Efficiency of Hospital Rounds Rapidly Improved with my iPad

Last week, I gave my glowing opinion of doing my hospital rounding using  my iPhone application.  It was quite a hospitalist efficiency booster.  I was able to round on 16 people and discharge 13 of them in less than  four and a half hours.  These patients were all known to me, so I wasn't sure how much time I saved by using my iPhone.  Yesterday, I picked up a new service entirely.  But I also had my iPad  up and running for the first time  for my daily rounds.   How did I do rounding on a new service of 14 patients I had never met before?  I was able to complete my Saturday rounds on 14 patients in four hours and twenty minutes flat and I got out in time to see hang out with grandma!

That's 260 minutes to round on 14 patients.  That's an average of 18 minutes and 30 seconds per patient, including all dictations, medication reconciliation on discharge as well as travel and down time between patients.    And what did my billing charges consist of for the day? Seven CPT 99238 less than 30 minute discharges, 3 level two hospital follow-ups CPT 99232 and four level three high level hospital follow-ups CPT 99233.
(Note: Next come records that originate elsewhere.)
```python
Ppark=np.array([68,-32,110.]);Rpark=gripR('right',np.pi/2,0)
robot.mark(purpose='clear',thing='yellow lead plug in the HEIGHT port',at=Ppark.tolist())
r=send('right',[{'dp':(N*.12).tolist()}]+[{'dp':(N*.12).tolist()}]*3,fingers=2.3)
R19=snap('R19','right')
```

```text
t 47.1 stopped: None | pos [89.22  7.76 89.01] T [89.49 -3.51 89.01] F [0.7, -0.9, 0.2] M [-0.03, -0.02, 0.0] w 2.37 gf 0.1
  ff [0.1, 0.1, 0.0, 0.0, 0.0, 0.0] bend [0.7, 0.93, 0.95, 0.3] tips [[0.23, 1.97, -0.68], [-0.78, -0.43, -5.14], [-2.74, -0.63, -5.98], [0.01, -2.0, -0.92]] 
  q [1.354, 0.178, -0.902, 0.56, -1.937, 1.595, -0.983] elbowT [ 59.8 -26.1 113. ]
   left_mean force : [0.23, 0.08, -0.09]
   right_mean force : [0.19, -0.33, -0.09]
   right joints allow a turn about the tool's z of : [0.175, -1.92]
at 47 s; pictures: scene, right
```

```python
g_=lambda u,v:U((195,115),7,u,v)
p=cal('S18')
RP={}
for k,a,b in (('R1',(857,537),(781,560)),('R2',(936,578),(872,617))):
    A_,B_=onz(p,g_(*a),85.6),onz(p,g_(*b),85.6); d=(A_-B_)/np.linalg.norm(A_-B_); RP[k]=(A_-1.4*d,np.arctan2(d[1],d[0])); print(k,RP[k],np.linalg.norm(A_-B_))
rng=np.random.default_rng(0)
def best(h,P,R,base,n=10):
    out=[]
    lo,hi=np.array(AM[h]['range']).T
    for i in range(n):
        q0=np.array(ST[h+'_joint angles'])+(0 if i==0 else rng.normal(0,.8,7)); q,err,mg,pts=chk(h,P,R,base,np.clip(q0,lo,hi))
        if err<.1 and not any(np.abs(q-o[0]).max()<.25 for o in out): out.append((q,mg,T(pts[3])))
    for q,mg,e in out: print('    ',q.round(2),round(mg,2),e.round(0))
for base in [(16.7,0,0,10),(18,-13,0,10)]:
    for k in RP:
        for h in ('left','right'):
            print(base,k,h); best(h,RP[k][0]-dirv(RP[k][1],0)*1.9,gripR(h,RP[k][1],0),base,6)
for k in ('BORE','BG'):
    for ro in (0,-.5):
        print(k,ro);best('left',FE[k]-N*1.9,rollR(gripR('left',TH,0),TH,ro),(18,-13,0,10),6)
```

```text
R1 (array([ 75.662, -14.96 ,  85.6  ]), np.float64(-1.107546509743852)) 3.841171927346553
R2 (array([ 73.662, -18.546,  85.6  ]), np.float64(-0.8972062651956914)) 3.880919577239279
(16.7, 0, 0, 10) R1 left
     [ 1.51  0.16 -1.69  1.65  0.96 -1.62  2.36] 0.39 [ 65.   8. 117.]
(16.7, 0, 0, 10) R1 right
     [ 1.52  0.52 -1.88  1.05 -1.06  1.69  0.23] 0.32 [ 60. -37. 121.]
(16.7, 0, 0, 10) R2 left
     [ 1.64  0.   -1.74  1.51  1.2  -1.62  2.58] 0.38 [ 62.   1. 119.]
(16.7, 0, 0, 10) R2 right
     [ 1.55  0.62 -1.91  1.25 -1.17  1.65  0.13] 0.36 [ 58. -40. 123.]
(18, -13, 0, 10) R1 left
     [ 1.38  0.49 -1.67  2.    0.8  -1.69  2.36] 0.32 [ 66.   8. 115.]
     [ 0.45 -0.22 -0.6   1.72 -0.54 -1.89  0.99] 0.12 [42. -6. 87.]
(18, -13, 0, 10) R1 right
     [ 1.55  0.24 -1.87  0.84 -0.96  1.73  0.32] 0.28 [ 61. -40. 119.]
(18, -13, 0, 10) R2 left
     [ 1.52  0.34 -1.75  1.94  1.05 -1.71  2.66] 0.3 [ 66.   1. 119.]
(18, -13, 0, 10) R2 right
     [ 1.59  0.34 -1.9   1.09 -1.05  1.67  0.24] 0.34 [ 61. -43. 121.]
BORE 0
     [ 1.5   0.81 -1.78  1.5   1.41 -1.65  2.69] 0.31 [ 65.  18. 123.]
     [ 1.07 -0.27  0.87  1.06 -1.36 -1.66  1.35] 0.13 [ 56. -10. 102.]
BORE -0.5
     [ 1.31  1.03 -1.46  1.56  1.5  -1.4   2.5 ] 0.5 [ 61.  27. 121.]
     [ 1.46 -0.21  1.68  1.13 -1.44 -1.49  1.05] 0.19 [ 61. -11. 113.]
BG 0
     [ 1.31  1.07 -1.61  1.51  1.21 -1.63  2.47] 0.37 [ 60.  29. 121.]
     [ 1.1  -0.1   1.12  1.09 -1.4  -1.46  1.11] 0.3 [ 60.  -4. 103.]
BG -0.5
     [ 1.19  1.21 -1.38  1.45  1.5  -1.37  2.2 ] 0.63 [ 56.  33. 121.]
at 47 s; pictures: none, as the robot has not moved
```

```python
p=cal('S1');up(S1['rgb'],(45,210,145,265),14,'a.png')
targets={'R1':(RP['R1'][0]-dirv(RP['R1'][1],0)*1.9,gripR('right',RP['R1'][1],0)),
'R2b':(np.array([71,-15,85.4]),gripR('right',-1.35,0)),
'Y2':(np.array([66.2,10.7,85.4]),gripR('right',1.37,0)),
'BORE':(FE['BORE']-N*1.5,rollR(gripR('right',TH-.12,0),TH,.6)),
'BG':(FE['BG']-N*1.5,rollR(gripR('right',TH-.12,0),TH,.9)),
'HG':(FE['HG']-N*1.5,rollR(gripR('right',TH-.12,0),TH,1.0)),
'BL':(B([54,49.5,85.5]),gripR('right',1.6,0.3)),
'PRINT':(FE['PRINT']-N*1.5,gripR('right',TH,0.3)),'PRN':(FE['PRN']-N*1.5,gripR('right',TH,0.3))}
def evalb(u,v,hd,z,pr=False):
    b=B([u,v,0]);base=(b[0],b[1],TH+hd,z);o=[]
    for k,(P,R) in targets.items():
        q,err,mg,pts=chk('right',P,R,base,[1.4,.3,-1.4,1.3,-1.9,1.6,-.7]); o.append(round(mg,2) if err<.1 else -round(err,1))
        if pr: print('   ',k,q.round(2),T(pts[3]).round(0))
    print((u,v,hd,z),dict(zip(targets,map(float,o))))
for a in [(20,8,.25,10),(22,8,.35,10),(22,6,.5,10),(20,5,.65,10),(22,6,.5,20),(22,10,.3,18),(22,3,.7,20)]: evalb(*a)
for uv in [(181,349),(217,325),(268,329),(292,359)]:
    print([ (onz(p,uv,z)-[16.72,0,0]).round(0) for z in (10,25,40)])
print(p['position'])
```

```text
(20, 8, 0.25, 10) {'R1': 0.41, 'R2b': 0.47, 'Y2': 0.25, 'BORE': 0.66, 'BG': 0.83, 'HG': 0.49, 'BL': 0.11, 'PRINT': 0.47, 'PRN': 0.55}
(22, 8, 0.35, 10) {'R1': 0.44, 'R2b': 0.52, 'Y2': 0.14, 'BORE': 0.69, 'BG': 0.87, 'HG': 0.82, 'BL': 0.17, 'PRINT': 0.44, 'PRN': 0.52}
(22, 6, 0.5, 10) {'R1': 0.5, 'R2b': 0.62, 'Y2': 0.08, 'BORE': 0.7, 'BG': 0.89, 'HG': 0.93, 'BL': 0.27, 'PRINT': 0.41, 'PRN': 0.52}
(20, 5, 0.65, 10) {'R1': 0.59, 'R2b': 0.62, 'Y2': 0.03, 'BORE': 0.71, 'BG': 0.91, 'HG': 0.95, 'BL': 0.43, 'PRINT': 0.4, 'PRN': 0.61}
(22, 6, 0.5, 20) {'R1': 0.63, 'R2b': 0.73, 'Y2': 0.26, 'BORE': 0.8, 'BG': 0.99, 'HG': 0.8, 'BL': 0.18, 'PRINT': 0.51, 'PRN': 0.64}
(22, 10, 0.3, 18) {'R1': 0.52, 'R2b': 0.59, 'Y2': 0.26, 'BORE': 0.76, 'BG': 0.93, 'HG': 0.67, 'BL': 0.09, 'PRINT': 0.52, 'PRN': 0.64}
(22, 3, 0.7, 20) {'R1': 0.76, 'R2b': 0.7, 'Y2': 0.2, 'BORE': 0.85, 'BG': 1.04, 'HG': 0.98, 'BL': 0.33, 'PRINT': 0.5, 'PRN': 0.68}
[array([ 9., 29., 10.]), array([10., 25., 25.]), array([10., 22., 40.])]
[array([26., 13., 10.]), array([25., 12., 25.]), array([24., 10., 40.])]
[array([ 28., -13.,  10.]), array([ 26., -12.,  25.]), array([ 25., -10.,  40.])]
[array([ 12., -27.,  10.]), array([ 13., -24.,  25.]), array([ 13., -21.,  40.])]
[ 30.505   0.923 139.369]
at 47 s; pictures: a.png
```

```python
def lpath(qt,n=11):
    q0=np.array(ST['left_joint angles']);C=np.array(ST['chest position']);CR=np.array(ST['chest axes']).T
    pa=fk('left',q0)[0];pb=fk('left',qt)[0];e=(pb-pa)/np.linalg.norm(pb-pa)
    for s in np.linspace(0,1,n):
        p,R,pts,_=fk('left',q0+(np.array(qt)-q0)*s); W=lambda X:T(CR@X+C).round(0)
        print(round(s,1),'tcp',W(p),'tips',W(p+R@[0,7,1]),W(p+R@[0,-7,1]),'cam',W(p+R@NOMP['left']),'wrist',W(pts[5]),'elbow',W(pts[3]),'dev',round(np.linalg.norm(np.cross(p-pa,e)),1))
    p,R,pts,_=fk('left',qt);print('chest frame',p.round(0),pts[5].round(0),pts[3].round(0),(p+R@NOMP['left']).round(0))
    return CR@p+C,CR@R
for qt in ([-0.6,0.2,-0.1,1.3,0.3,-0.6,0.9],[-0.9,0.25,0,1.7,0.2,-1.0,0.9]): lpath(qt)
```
In my state, Medicare pays about $65 for a 99238, $68 for a 99232 and $97 for a 99233.  If you add up all my charges, if I had an all Medicare service, I would collect $1,047 for 260 minutes of work, or $241 an hour in revenue.  

On an annualized basis, if that was sustainable, that would generate $480,000 in revenue per hospitalist on a 2000 hour per year work year.   That's a lot more than the average hourly earnings for primary care.  We don't have a doctor shortage in this country.  We have a failure of information technology to present valuable patient  information to physicians in a manner that blends well with their work flow.

The future of the delivery of medicine lies in technologies that allow the physician to rapidly expand their volume of care while optimizing patient safety.  Hospitals that fail to recognize the importance of technologies to standardize many systems process and improve  the efficiency in the delivery of care under bundled payment programs are going to suffer greatly when Medicare starts demanding their money back.

These are exciting times and I'm glad  I have my first generation iPad to play along.  It's only going to get better, faster. Five years ago, none of this would have seemed possible.  Five years from now, I'm going to look back and laugh at how we used to do things.  That's a good thing if you ask me.

UPDATE:  It's January 2013 and I'm currently rounding with an iPhone 5 and a mini iPad.  Still loving it!